The company exceeded $100 million in sales for the first time in 1991. In September 1991, Cirrus Logic, Inc., a San Jose, California–based fabless semiconductor company specializing in personal computer chips, announced the acquisition of Crystal in a stock swap worth roughly $59 million at the time. The acquisition was completed in late October 1991, the company becoming an independent subsidiary of Cirrus Logic while retaining its headquarters, name, and marketing team. After the acquisition, Crystal pivoted away from general-purpose converters to modems and sound-generating ASICs for personal computers. Prompted by growing sales and employment, between April and June 1993, the company's 350 workers moved out from their old headquarters to a new plant in Austin four times its size. Around the same time, Cirrus Logic earmarked another 45,000-square-foot plant in the area for them to occupy in January 1994.

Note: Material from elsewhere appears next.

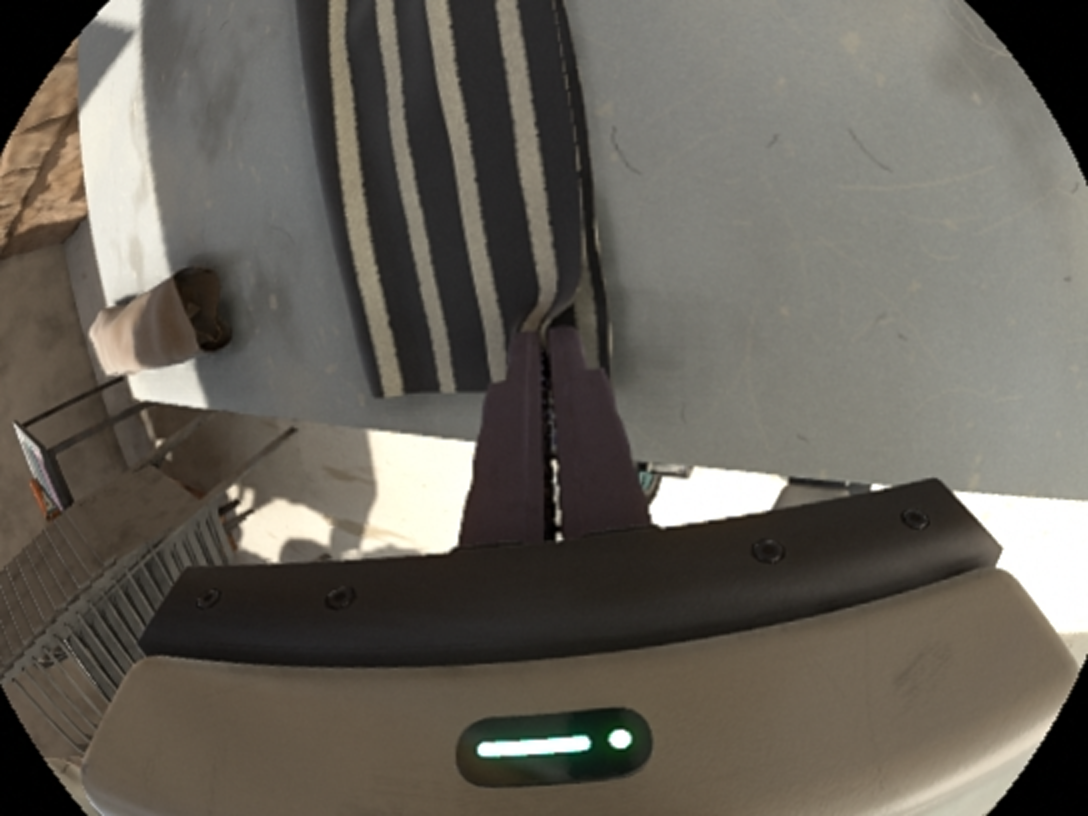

Crystal under Cirrus Logic's ownership employed 429 in 1995. Between 1997 and 1998 the company cut 30 jobs, amid a wave of layoffs at Cirrus Logic affecting between 400 and 500 workers total. Clardy left the company in 1997, citing overbearing management from Cirrus Logic. That year, Crystal launched a lawsuit against Milpitas-based OPTi Inc. and Singapore-based TriTech Microelectronics for alleged patent infringement of Crystal's mixed-signal technology. The courts ruled in favor of Crystal in late 1999 or early 2000, ordering TriTech and OPTi to pay their portion of a combined $20 million.

In April 2000, Cirrus Logic relocated their headquarters and management from San Jose to Crystal's home of Austin, citing a pivot away from video controller chips to Crystal's specialty of audio and optical storage controller chips. By 2002, Cirrus Logic had absorbed Crystal into its base of operations and finally retired the name.